Однако побывали ли в это утро у Мордухая Иуды Файнермана действительно все уважаемые евреи?
Нет.
— Пинхес Якубович был? — спросил старик.
— Нет.
Мордухай Иуда Файнерман оделся с помощью сыновей; один натянул ему на ноги валенки, двое других повязали шарфом шею и уши, и он двинулся в путь по деревне.
Подошел с сыновьями к дому Пинхеса Якубовича.
— Ты знаешь, что случилось у Шафара? — гневно спросил он, обиженный тем, что Пинхес не счел нужным сам прийти к нему.

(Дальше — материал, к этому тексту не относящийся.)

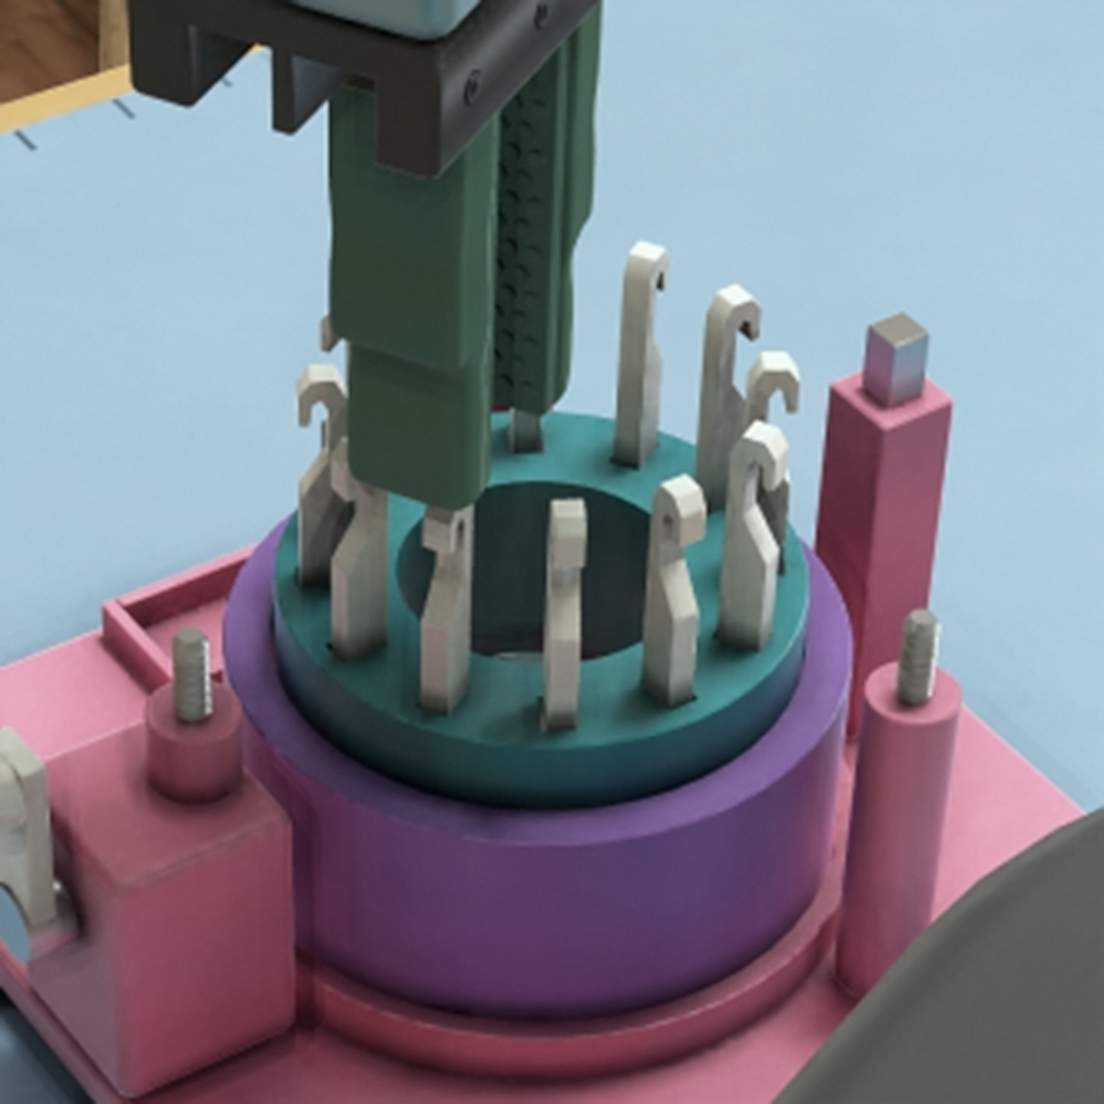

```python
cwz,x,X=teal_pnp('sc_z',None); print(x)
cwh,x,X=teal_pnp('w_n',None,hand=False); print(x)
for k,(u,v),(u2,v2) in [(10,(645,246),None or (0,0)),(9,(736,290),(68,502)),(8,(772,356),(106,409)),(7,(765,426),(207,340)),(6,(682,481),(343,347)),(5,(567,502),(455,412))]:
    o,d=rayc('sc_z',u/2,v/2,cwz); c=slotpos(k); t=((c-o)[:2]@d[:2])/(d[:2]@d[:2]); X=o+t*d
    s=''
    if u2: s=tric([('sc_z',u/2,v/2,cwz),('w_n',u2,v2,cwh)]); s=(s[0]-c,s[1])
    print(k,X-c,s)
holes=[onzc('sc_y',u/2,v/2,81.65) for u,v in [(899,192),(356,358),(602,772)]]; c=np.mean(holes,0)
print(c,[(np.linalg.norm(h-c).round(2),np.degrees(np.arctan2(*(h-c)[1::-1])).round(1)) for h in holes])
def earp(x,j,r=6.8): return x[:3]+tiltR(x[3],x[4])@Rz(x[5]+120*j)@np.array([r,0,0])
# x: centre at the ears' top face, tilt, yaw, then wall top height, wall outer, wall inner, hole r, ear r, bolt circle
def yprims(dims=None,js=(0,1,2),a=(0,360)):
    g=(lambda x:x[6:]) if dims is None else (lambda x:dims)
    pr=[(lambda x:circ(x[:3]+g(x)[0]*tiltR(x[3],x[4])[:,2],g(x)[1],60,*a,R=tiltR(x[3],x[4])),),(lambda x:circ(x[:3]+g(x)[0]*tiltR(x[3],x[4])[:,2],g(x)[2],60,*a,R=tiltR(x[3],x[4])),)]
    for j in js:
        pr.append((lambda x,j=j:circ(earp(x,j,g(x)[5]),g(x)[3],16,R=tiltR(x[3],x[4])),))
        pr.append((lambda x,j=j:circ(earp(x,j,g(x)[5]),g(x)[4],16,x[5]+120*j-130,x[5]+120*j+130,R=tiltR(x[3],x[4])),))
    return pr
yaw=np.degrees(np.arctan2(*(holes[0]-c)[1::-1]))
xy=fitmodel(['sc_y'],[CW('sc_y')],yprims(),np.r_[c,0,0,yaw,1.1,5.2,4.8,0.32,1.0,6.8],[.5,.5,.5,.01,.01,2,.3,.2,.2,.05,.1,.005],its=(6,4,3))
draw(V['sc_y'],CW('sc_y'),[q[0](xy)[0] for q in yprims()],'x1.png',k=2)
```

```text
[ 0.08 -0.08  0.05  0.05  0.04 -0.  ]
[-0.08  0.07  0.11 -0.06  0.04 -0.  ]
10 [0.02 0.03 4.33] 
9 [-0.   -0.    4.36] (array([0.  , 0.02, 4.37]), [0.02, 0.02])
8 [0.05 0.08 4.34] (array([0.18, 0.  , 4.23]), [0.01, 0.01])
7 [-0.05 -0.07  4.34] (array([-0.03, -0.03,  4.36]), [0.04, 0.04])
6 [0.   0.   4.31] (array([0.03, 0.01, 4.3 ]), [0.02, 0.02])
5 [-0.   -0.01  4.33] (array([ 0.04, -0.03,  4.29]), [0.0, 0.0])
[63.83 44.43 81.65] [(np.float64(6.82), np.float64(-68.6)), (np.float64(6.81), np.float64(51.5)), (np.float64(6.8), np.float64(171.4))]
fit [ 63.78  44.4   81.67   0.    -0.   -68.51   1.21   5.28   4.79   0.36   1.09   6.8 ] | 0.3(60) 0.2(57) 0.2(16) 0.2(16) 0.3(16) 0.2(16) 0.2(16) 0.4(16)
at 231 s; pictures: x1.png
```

— Знаю, — тихо ответил Пинхес.
— Идем, — строго произнес Мордухай Иуда Файнерман.
Но тут произошло нечто неожиданное и совершенно непонятное: вместо того чтобы надеть лапсердак, Пинхес Якубович встал и, глядя куда-то в угол, ответил:
— Не пойду.
Это было еще большим вызовом, чем Мордухай Иуда Файнерман предполагал. Старец подошел к Пинхесу. Глаза мудреца под всклокоченными белыми бровями выразили не столько негодование, сколько удивление.
— Может быть, я не так тебя понял, — сказал он. — Ты отказываешься помочь общине в несчастье в самую страшную для нее минуту?

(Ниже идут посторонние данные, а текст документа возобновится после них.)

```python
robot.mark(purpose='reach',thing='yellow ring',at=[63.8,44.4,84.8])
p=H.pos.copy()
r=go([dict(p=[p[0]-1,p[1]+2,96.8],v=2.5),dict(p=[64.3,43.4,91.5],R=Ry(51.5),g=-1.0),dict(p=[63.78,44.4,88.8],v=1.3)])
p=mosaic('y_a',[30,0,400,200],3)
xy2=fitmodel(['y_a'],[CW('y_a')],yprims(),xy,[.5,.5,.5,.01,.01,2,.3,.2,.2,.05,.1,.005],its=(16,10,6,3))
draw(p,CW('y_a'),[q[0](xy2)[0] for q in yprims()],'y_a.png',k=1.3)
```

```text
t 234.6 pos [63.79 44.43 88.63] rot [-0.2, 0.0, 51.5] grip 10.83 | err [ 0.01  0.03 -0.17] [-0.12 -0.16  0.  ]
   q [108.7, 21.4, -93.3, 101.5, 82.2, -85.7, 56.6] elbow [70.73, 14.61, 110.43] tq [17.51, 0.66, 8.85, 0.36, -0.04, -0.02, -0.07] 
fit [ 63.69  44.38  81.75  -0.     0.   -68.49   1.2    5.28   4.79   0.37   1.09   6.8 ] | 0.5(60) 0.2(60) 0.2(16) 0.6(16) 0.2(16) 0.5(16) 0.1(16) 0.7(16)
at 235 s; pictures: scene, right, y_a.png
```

— Отказываюсь, — смиренно ответил Пинхес Якубович.
В глазах старца вспыхнул божий гнев. Он поднял кулак.
— Горе тебе, Пинхес!
— Горе тебе, Пинхес, — повторили сыновья. — Ведь ты еврей! Стыдись!
Старик ушел. Но сыновья обернулись еще раз и, не желая подымать шум в такой серьезный момент, только смерили Пинхеса взглядом с головы до ног.
И все-таки Пинхес Якубович не мог поступить иначе. Тайна — тяжелое бремя. И нести его умеют только избранные.
Да будет прославлено имя господне, которому Мордухай Иуда Файнерман хотел нанести оскорбление. Вчера господь бог передал Пинхесу через ангела свою волю: «Я требую искупительной жертвы. Одной от всей общины. Завтра же. Принеси мне ее без промедления». И разве после вестей, которые принесли сегодня утром с улицы Брана и дети, можно сомневаться в том, кто должен стать этой жертвой? Смерть! Смерть! Смерть! Смерть, какой еще не видала Поляна, — ужасней меча, огня и могилы. Из всех смертей смерть! О вы, заблудшие, помышляющие лишь о телесном, не умеющие отвратить душу свою от материального! О глупцы, пытающиеся вырвать добычу из когтей льва!